Focusing on vibration signals caused by fast-lane vehicles, as illustrated in Figure 13, Sensor #10 at the slab’s front end recorded the highest response at 14.4 mg for a specific data set. Sensors #9 and #11, also at the front, showed significantly higher responses (7.62 mg and 9.65 mg, respectively) compared with other locations. Concurrently, slow-lane sensors demonstrated average amplitudes of 0.40 mg (${\sigma }^2$ = 0.02 mg) during fast-lane vehicle passages (Figure 13b), below the detection threshold of fast-lane sensors that ranged from 0.4 mg to 0.5 mg. This contrast reaffirms that sensors at the slab’s front end yielded the maximum acceleration response while cross-lane interference remained insignificant.

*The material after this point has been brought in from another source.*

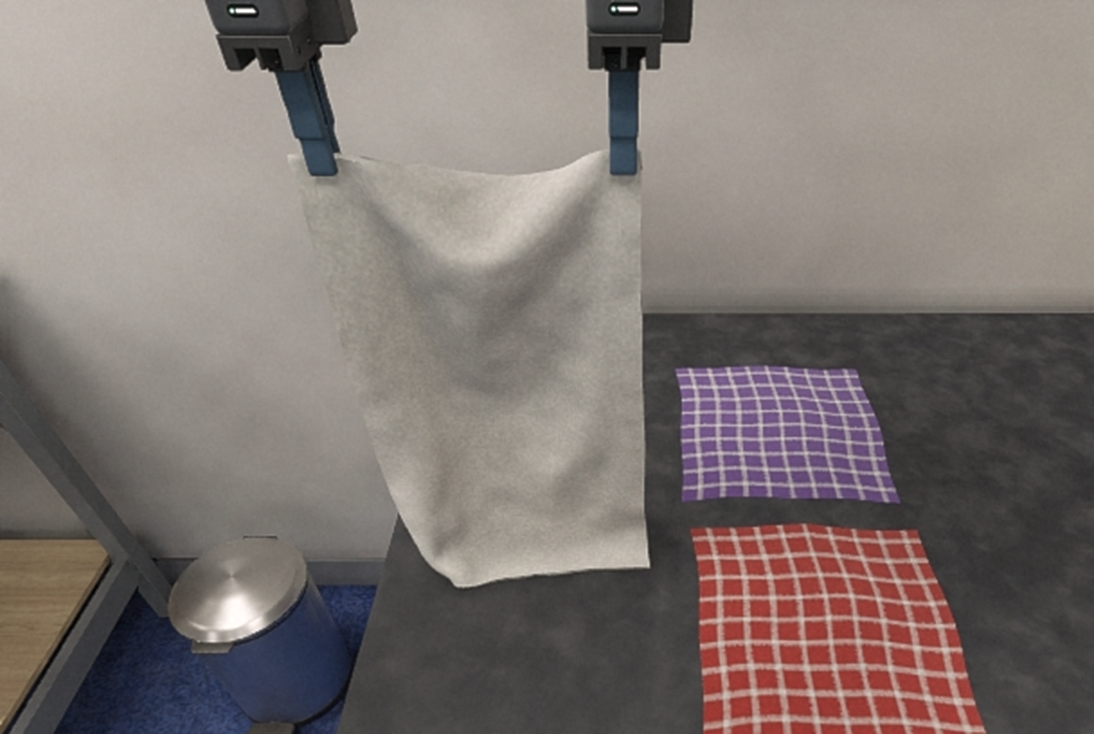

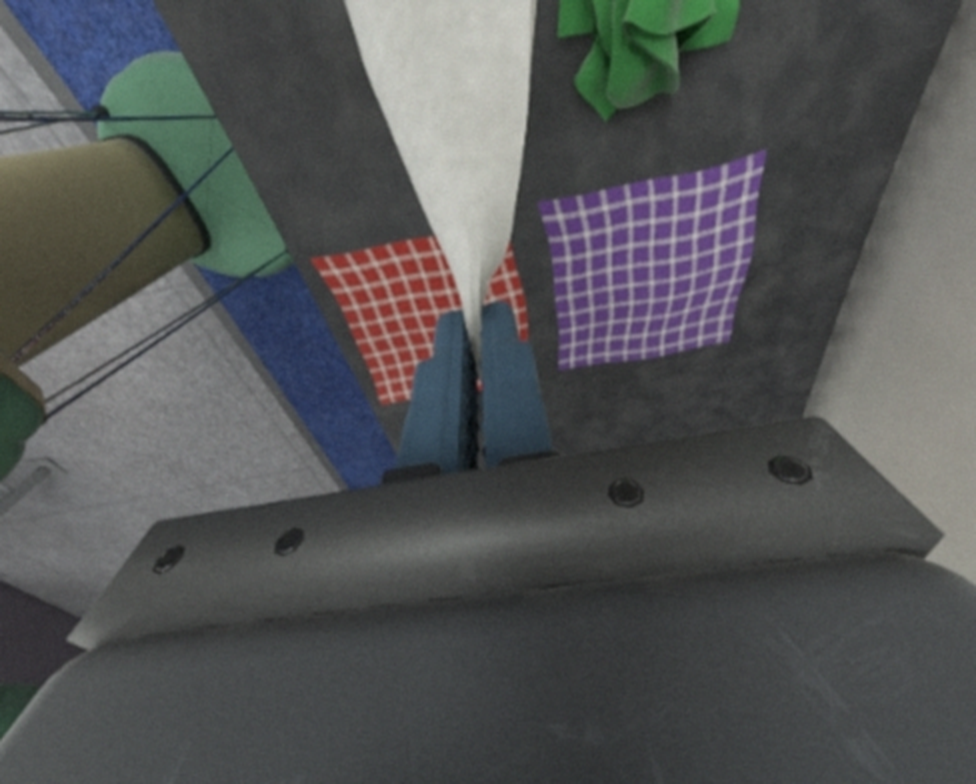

In summary, sensors positioned at the front end of cement concrete slabs consistently exhibited the most intense signal responses when vehicles passed over. For enhanced vibration signal analysis and increased detection accuracy, strategically placing sensors at these front-end positions (such as #12, #13, and #20) is recommended.

5. Conclusions

This study was centered around understanding how different slabs and positions on PCC pavement respond to dynamic vehicle loading and the development of an automated, precise, and cost-effective vehicle-detection method. The key conclusions from our analyses and proposals for sensor deployment strategies are as follows:

• Thresholding method for vehicle detection: A novel approach was designed using MEMS accelerometer sensors to detect vehicles on PCC pavement. This method relies on time-domain acceleration signals and offers rapid and accurate vehicle detection capabilities.
• The effect of denoising processing on signal detection: The application of SWT-based denoising did not result in significant improvements in detection performance. While denoising reduced noise, it also attenuated weaker vehicle signals, thereby reducing detection reliability for smaller vehicles. Therefore, effective vehicle detection can be achieved without this additional processing.
• Analysis of acceleration responses at different positions: The study revealed that the strongest MEMS accelerometer sensor signals occurred at the front end of the slabs, followed by the rear end, and were weakest in the middle. Therefore, placing sensors at the front end of the slab is suggested for capturing maximum acceleration responses, typically exceeding 2 mg due to vehicle loading.
• Optimal sensor deployment for vehicle detection: For enhanced detection accuracy on PCC pavement, specific sensor placement strategies are recommended. Placing a sensor on front end or rear end of the slow lane can result in a sensor accuracy and recall rate of more than 85%.

6. Future Work

While this study focused on vehicle detection through acceleration signal analysis, the collected data and methodologies lay a foundation for several promising research directions:

• Vehicle parameter estimation: The integration of machine-learning techniques with acceleration signals could enable the intelligent detection of vehicle parameters such as weight and speed. By correlating time-domain vibration patterns (e.g., peak amplitude, signal duration, and frequency spectra) with vehicle characteristics, dynamic models could be developed to infer axle configurations and load distributions.
• The sensor network could be extended to detect early-stage pavement damage, such as cracking or settlement. By analyzing long-term vibration data for anomalies in signal energy, frequency shifts, or spatial response patterns, predictive maintenance models could identify localized structural degradation.